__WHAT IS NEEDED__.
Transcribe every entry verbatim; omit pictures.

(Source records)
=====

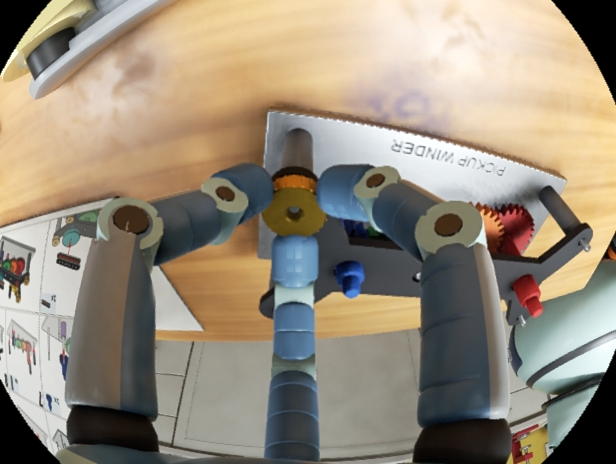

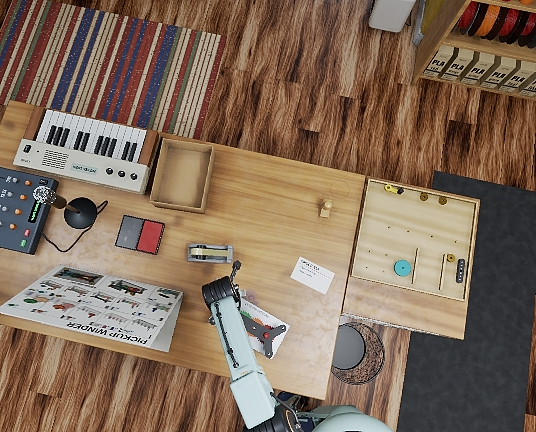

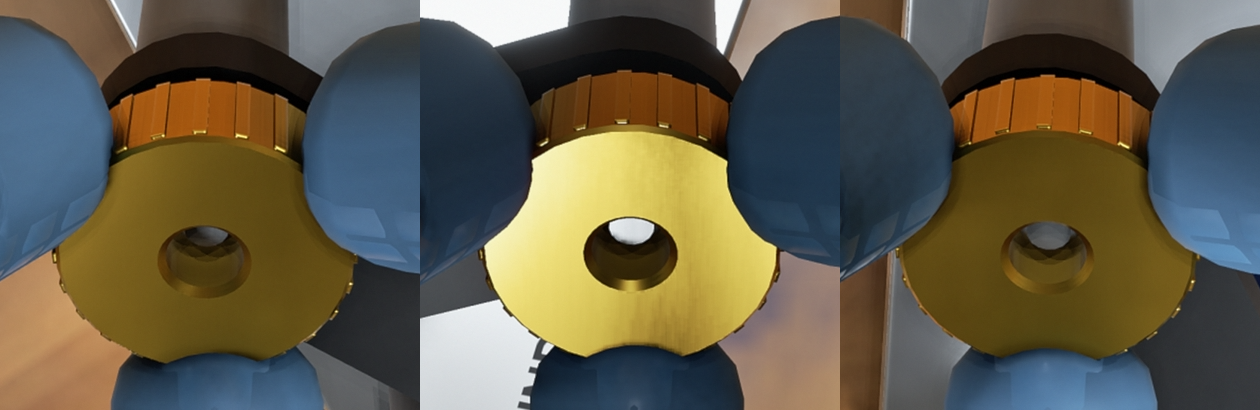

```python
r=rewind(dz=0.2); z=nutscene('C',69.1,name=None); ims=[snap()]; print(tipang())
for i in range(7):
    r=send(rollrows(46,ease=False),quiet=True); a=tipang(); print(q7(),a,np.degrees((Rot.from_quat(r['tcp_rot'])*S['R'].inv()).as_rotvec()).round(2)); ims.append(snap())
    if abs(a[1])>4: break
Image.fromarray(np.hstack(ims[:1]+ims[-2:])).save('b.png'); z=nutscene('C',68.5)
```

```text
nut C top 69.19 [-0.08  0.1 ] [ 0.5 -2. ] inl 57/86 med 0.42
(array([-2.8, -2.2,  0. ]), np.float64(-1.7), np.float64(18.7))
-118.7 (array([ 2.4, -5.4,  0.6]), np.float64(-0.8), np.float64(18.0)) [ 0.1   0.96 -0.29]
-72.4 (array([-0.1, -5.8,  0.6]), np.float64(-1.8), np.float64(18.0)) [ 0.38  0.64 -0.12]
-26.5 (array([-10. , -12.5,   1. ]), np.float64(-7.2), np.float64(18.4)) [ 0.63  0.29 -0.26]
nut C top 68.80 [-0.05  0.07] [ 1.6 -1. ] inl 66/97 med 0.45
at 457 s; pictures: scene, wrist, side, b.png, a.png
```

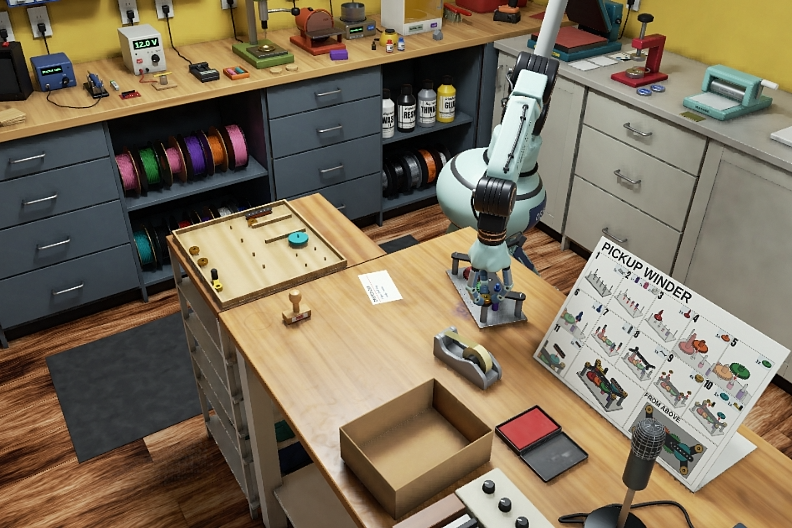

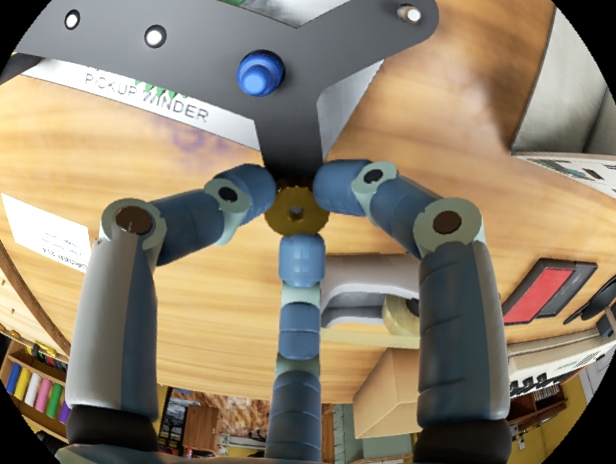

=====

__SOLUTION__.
```python
r=rewind(dz=0.2); z=nutscene('C',69.1,name=None); ims=[snap()]; print(tipang())
for i in range(7):
    r=send(rollrows(46,ease=False),quiet=True); a=tipang(); print(q7(),a,np.degrees((Rot.from_quat(r['tcp_rot'])*S['R'].inv()).as_rotvec()).round(2)); ims.append(snap())
    if abs(a[1])>4: break
Image.fromarray(np.hstack(ims[:1]+ims[-2:])).save('b.png'); z=nutscene('C',68.5)
```

```text
nut C top 69.19 [-0.08  0.1 ] [ 0.5 -2. ] inl 57/86 med 0.42
(array([-2.8, -2.2,  0. ]), np.float64(-1.7), np.float64(18.7))
-118.7 (array([ 2.4, -5.4,  0.6]), np.float64(-0.8), np.float64(18.0)) [ 0.1   0.96 -0.29]
-72.4 (array([-0.1, -5.8,  0.6]), np.float64(-1.8), np.float64(18.0)) [ 0.38  0.64 -0.12]
-26.5 (array([-10. , -12.5,   1. ]), np.float64(-7.2), np.float64(18.4)) [ 0.63  0.29 -0.26]
nut C top 68.80 [-0.05  0.07] [ 1.6 -1. ] inl 66/97 med 0.45
at 457 s; pictures: scene, wrist, side, b.png, a.png
```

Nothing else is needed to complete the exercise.